The Federal Reserve’s response to coin circulation disruptions has created a coin shortage.
Spare some change? The Federal Reserve says maybe not.
Americans visiting businesses may have noticed signage asking customers to pay with debit, credit, or exact change. Even going to banks or credit unions in search of coins still could leave a coinless person empty-handed.
Although the Board of Governors of the Federal Reserve System says the number of coins in the economy is “adequate,” COVID-19 closures of banks and other businesses have slowed circulation, leaving businesses and customers without change.
Putting coins into the hands of the people, it turns out, is a process that involves multiple regulatory bodies. The U.S. Mint authorizes coin issuances and produces coins, but follows forecasts from the Federal Reserve in determining production amounts. The Mint does not directly distribute coins to the public but instead relies on the 28 Federal Reserve Bank branches. The Federal Reserve Banks then distribute coins to depository institutions—public-facing banks—and to private coin terminals, which the Federal Reserve contracts to fulfill coin orders from depository institutions. From there, coins are distributed to the public.
The way the public has experienced this pandemic-era coin shortage stems from the relationship between the number of coins in circulation and the role of the Federal Reserve Banks in coin distribution. Because there are enough coins in the economy, according to the Federal Reserve’s estimates, federal agencies have worked to prevent banks from over-ordering coins and depleting the Mint’s inventory, despite the lack of movement of these coins from person to person.
This approach has led to the Federal Reserve placing a cap on coin orders placed by depository institutions in June 2020. The cap was lifted in January 2021 but reimplemented in May 2021, which is why individuals visiting banks for a roll of quarters may have to leave empty-handed.

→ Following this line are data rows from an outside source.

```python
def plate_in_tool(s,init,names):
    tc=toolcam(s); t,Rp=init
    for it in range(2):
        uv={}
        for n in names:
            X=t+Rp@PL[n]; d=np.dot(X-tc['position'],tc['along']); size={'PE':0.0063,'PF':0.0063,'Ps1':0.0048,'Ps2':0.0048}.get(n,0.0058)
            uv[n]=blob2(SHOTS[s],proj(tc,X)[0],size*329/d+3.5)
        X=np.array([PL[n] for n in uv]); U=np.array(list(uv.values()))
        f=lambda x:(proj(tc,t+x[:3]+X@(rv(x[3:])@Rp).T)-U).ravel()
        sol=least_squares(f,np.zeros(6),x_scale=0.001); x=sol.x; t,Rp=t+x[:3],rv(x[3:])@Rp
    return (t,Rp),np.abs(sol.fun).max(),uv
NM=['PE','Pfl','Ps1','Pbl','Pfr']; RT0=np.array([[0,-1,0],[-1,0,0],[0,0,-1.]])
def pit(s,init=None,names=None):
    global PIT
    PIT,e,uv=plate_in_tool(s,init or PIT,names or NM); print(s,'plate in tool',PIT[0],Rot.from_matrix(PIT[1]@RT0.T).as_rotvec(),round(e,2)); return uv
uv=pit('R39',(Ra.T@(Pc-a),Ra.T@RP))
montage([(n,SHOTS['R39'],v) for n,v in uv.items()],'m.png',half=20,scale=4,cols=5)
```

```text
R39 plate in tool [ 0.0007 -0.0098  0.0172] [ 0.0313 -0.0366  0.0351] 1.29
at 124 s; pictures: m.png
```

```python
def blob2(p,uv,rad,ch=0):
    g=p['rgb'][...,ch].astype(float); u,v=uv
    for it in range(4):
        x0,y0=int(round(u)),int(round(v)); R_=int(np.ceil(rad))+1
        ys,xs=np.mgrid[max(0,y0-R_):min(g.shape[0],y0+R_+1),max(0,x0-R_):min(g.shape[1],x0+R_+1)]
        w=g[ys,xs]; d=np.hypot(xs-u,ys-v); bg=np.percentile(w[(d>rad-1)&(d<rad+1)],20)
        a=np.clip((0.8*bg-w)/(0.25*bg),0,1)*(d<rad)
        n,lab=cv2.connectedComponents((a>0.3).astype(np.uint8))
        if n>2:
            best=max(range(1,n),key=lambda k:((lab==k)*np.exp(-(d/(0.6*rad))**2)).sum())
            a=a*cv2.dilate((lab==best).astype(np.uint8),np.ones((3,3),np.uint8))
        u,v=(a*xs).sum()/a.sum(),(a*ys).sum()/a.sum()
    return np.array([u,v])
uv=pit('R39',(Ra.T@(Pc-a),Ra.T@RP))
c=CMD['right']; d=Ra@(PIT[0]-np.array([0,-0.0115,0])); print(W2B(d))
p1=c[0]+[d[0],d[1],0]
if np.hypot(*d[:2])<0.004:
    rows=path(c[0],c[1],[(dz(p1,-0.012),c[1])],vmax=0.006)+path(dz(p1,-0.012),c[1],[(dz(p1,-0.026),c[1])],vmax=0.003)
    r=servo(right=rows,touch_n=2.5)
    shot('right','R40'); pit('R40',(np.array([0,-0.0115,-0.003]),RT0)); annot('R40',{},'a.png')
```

The rise of cashless payment options has only exacerbated coin circulation issues, spurred in part by the availability of new technologies and in part by consumers’ desire to reduce hand-to-hand contact during the COVID-19 pandemic.
The decision to produce low-value coins such as pennies could also contribute to the coin shortage, argues William J. Luther, adjunct scholar at the Cato Institute. Critiquing the policy decisions of the Mint, Luther explains that pennies are costly to make even though they comprised 60 percent of the total coins in circulation in 2019. Pennies “tend to pile up” and are “rarely spent,” indicating Mint production capacity is wasted on the denomination when it could be producing higher value coins that exchange hands more quickly, Luther contends. But Henry J. Aaron, fellow at the Brookings Institution, adds that the impact on the economy from focusing on producing higher value coins would be “de minimis.”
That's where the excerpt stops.